H.R. 1407: Higher Education Affordability and Equity Act
The bill would allow taxpayers making less than $100,000 to deduct the full amount of their student loan interest, expand the tax-ex­empt treatment of scholarships to make them tax-free, increase annual allowable contribu­tions to Educational Savings Accounts from $2,000 to $5,000, expand the coverage of the Hope Scholarship Tax Credit to include the cost of books and equipment, and make cur­rent college savings tax benefits permanent.

H.R. 1394: Teacher Loan Forgiveness Expansion Act
The bill would expand the teacher loan forgive­ness program authorized under the Higher Education Act to include speech pathologists.

H.R. 1556: Student Loan Tax Relief
The bill would end the marriage penalty on the deduction for interest on student loans.

H.R. 1522: Online Financial Aid Information Act
The bill would promote the availability and use of the federal student financial aid Web site of the Education Department.

H.R. 1467: 10,000 Trained by 2010 Act
The bill would authorize the National Science Foundation to award grants to higher education institutions to develop and offer education and training programs. It would allocate $3.5 million for 2008 fis­cal year grants and increase the amount by $100,000 each year through 2011.

H.R. 990: Pell Grant Equity Act
The bill would increase Pell Grant scholar­ships by an average of $108 for approxi­mately 96,000 students beginning in the 2007–08 academic year. It would also make more low-income students eligible for the program by eliminating the “tuition sensitivity” provision, which restricts awards for students attending low-cost provisions.
The House passed the bill Feb. 27 by a voice vote.

S. 899: Maximum Pell Grant
The bill would amend section 401(b)(2) of the Higher Education Act regarding the Federal Pell Grant maximum amount. The maximum Pell Grant is currently funded at $4,130. Under the proposed bill, this amount would increase incrementally each year up to $11,600 for the 2011–12 academic year. Sen. Chris Dodd (D-Conn.) bill’s is cosponsored by Senators Barbara Mikulski (D-Md.), Patty Murray (D-Wash.), Bernie Sanders (I-Vt.), Dick Durbin (D-Ill.), Akaka (D-Hawaii), Joe Lieberman (ID-Conn.), Carl Levin (D-Mich.), and Maria Cantwell (D-Wash.).

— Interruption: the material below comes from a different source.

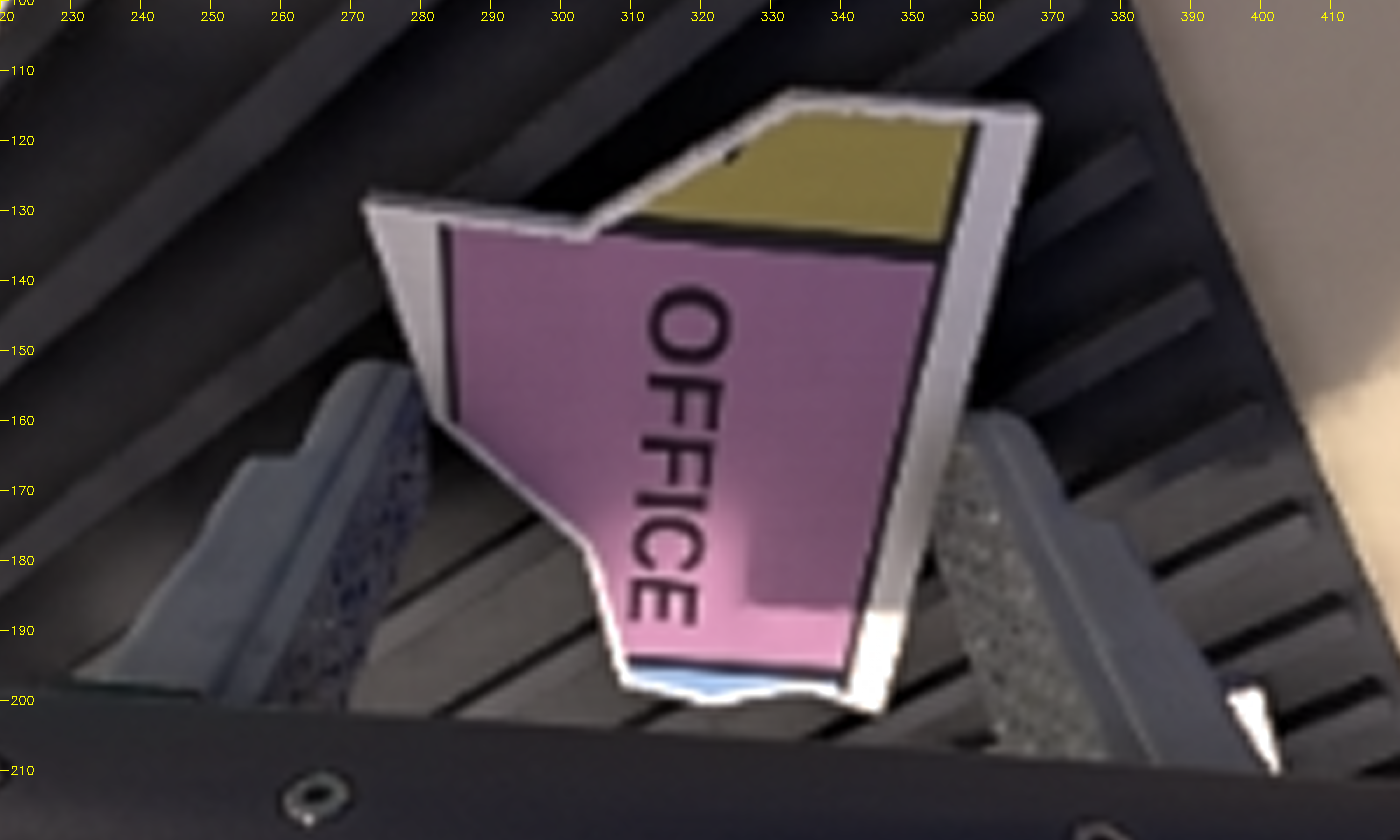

S. Res. 105: Campus Fire Safety Act
The bill would designate September 2007 as “Campus Fire Safety Month.”

S. 851: Higher Education Tax Credit Act
The bill would provide a higher educa­tion opportunity credit in place of existing education tax incentives.

S. 938: ACCESS Act
The Accessing College through Comprehensive Early Outreach and State Partnerships Act (ACCESS Act) would authorize $500 million in federal grant funding to spur states to provide more students with need-based financial aid. Sen. Jack Reed’s (D-R.I.) Free Application for Federal Student Aid Act would make it easier for more students to qualify for financial assistance and simplify the application process. FAFSA is a form that must be filled out for students to get federal financial assistance such as grants, loans, and work-study jobs. Co-sponsored by Senators Susan M. Collins (R-Maine), Ted Kennedy (D-Mass.), Patty Murray (D-Wash.), and Bernie Sanders (I-Vt.).

S. 939: FAFSA Act
The bill calls for the creation of a short, paper Free Application for Federal Student Aid (EZ-FAFSA) for low-income students, as well as a tailored Web-based application form to ensure that all students and their parents answer only the questions needed to determine financial aid eligibility in the state in which they reside. Students who do not have Web access will be able to use a free telefile system for filing by phone.